Recipient of the CALQ Creator of the Year Award and the Contribution Culture Saguenay–Lac-Saint-Jean Prize, Jean-Marc E. Roy’s work oscillates between documentary and fiction. Since 1999, many of his films have been screened and awarded both locally and internationally. His series Pick-up: À la rencontre du bout du monde received a Gémeaux Award in 2012; Cowboy: Un rêve canadien and Airs Communs earned nominations in 2014 and 2017, respectively. He was part of the official selection at the 47th and 49th Directors' Fortnight in Cannes, as well as the Québec Cinéma Gala in 2016 and 2018 with Bleu tonnerre and Crème de menthe. A passionate admirer of French-Canadian popular culture, many of his productions have toured the world. A Canadian Screen Award nominee in 2016, 2017, and 2020, he released his first feature documentary, Des histoires inventées, in the winter of 2019. 
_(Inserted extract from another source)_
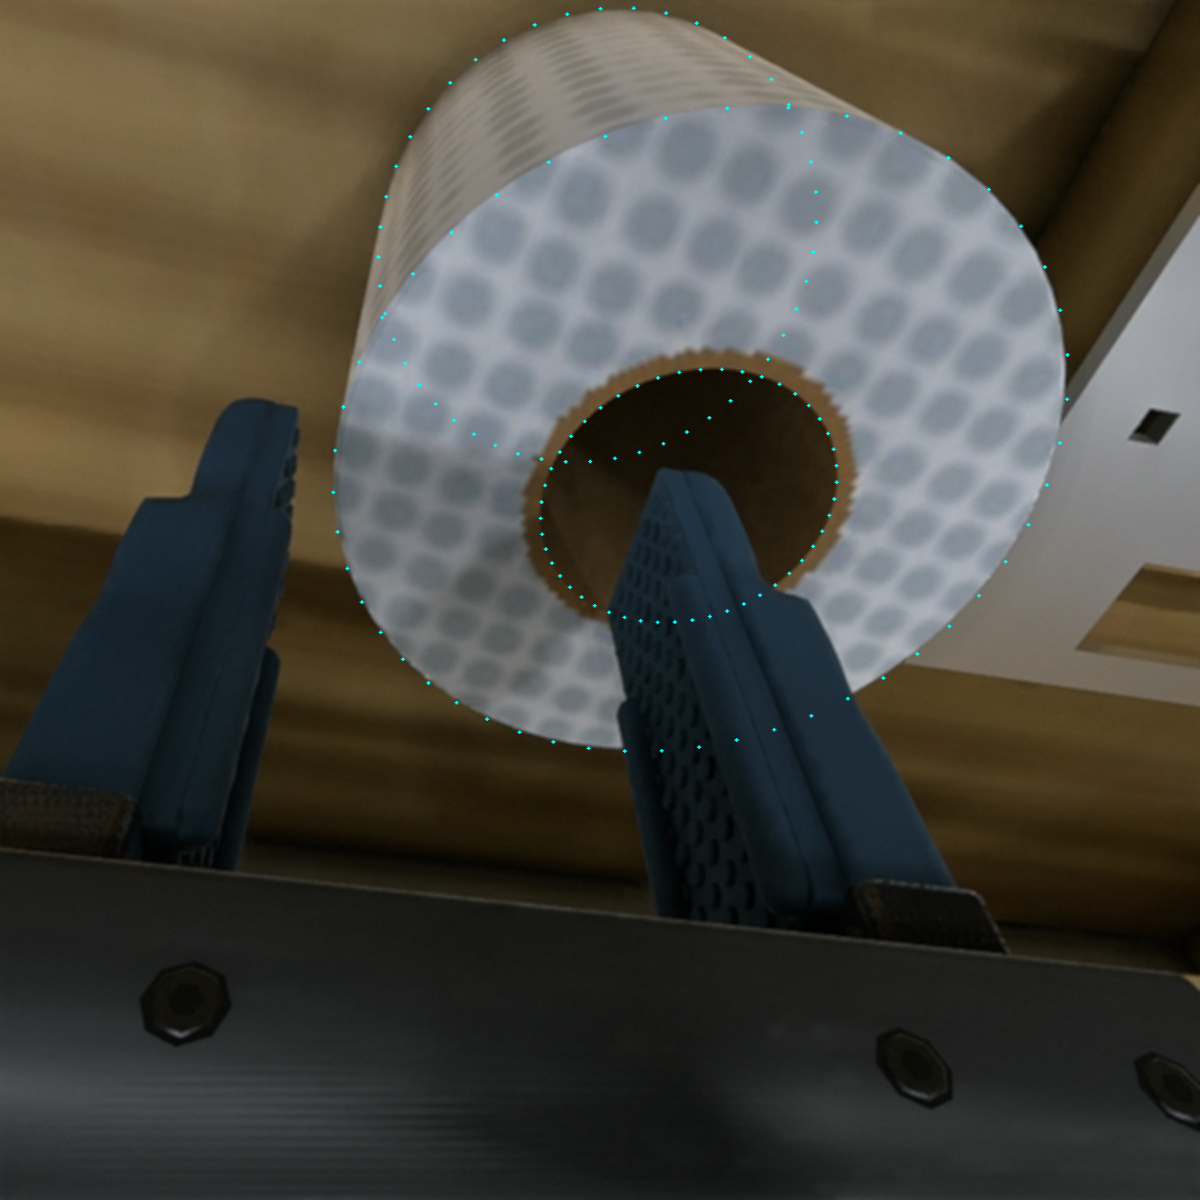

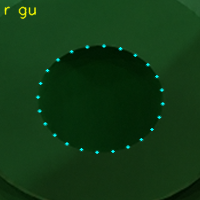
Living in Saguenay since 2001, he is currently developing various fiction feature projects. Collaborating with Philippe David Gagné since 2008, the duo founded La Boîte de pickup ten years ago. Also a director for Télé-Québec, he recently completed an 80-minute anthropoetic film essay, Cardboard City, co-created with André Forcier.

Festivals

[2025] Fantasia, Canada
[2025] Les Percéides, Percé, Canada
[2026] Cinema on the Bayou, Lafayette, USA

Director's statement

Cardboard City was born out of a deep attachment to a changing territory, to a memory that slips through our fingers. Ville Jacques Cartier – with its modest architecture, its working-class history, and its visible and hidden scars – called to us. Rather than simply documenting its transformation, we wanted to listen to it, to let it speak in another way.
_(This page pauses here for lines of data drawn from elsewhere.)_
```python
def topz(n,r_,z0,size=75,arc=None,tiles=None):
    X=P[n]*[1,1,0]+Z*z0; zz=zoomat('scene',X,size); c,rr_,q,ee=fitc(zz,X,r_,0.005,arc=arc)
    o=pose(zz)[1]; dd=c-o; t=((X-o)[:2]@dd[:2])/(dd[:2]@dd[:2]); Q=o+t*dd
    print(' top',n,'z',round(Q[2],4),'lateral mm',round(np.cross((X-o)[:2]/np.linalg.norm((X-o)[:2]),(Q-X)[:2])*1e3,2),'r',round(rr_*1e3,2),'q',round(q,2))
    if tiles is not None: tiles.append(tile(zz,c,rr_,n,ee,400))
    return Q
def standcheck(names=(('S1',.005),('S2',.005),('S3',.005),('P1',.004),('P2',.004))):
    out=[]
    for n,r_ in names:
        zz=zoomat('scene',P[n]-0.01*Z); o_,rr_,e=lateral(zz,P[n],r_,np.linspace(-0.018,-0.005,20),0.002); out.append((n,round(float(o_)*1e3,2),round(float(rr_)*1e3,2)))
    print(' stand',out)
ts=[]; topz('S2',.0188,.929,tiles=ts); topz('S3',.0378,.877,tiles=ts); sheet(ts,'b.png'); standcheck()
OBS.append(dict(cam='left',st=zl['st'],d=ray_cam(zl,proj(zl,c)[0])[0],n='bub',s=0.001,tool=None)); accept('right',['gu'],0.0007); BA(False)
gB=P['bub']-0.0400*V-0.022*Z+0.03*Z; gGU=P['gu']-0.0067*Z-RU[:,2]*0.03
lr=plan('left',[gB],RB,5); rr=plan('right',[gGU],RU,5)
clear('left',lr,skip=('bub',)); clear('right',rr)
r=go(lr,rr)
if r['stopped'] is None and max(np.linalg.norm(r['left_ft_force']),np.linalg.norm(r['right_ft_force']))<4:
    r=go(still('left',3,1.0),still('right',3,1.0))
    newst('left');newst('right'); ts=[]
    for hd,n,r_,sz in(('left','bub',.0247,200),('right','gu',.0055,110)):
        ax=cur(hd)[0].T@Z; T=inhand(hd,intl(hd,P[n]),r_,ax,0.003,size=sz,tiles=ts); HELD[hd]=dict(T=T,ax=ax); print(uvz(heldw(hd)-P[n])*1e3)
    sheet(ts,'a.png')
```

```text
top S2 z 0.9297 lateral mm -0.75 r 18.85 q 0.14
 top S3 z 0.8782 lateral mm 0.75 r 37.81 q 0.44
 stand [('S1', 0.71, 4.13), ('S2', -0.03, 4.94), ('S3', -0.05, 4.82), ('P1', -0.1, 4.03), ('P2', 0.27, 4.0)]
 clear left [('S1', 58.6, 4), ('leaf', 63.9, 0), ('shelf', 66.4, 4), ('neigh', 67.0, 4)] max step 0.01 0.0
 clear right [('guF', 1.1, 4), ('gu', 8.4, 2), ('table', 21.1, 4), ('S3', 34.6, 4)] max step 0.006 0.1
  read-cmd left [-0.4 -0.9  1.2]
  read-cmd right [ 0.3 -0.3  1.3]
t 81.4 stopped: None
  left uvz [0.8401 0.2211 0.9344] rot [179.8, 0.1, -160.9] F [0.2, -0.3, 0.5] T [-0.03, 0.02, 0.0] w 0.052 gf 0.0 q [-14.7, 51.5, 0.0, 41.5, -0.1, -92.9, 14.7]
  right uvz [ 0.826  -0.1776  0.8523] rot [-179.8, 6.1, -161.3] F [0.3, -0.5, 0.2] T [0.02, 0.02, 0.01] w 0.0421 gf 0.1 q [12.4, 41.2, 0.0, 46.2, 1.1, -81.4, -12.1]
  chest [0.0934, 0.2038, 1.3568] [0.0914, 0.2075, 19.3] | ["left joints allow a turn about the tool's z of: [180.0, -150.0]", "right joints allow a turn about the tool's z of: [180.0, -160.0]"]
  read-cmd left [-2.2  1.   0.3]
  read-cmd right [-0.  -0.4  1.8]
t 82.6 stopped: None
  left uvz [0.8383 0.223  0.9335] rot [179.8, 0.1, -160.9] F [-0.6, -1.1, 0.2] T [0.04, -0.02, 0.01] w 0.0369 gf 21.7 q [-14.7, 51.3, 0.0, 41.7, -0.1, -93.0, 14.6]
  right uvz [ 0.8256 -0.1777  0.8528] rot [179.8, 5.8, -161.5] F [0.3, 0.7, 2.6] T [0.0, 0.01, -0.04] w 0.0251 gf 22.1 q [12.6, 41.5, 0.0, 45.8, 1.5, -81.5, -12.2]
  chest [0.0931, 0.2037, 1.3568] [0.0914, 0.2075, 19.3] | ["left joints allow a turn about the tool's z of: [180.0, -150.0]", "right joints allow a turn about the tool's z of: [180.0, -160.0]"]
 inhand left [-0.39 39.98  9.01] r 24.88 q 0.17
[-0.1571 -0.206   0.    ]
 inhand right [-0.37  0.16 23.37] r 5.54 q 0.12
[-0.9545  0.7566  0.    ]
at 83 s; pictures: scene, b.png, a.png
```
Early on, we understood that this film would be shaped by multiple languages: the language of archival images and contemporary streets, of fiction, animation, and poetry. Our collaboration unfolded through a constant back-and-forth between the real and the imagined, between observation and invention, between two sensibilities trying to reveal what is vanishing.
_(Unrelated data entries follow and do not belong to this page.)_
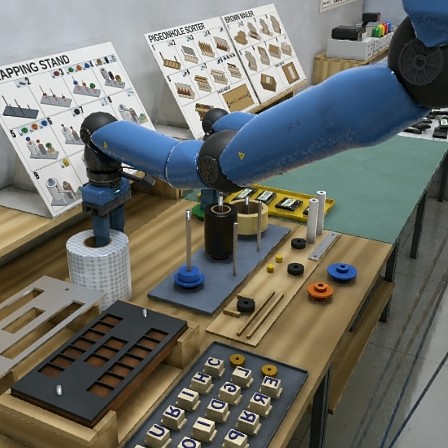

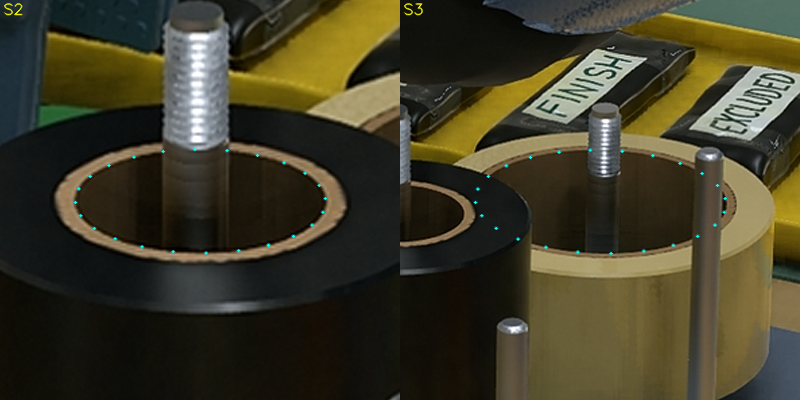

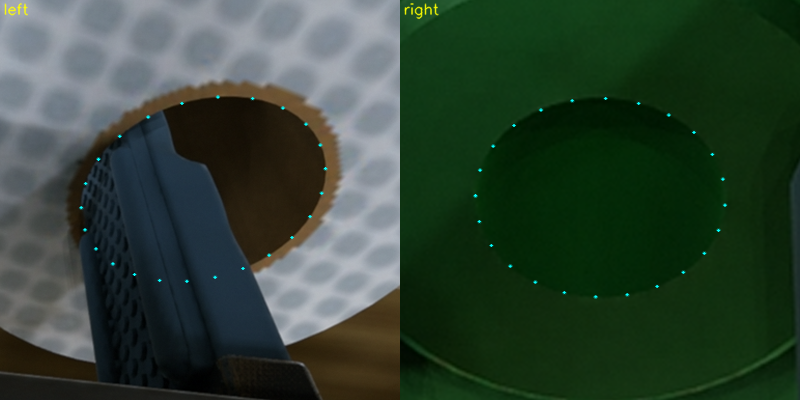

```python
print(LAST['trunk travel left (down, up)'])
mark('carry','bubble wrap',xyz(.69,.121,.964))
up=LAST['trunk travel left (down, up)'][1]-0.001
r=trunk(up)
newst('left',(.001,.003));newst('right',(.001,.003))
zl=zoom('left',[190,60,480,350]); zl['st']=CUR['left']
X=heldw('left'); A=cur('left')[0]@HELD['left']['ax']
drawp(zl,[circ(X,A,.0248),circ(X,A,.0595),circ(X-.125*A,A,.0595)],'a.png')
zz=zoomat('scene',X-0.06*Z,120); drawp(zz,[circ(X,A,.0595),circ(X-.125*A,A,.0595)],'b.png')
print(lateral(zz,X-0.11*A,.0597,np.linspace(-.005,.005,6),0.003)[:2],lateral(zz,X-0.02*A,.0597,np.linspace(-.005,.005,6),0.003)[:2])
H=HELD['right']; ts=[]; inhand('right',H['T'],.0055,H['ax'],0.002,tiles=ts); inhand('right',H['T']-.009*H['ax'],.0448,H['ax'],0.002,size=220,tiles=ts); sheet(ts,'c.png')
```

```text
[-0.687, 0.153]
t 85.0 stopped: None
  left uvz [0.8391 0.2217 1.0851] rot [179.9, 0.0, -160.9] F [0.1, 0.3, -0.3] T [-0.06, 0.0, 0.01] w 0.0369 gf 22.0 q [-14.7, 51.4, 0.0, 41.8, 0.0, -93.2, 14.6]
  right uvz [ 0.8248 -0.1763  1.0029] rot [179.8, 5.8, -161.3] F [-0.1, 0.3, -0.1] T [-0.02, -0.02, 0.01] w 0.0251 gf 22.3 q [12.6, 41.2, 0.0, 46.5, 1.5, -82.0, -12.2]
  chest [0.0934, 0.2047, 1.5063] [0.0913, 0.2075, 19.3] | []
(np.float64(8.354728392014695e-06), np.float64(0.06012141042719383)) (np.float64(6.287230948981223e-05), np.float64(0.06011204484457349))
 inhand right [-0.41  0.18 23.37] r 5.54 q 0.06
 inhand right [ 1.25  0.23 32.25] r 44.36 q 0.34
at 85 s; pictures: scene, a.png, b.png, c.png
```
Jean-Marc Desgent’s voice quickly emerged as a guide. More than a narrator, he embodies a presence. His words carry the city as much as they inhabit it. Along the way, his role deepened, bringing us back into production even as the film was already taking shape in the edit. That detour proved invaluable; it allowed us to refine the narrative and bring its texture into sharper relief.

For us, making this film was a way to hold on to something, but also to create a space for resonance. A moment of pause, of listening. What we sought to capture was not only what is disappearing, but what endures in materials, in voices, in memory. Cardboard City is a film about what remains when everything seems on the verge of fading.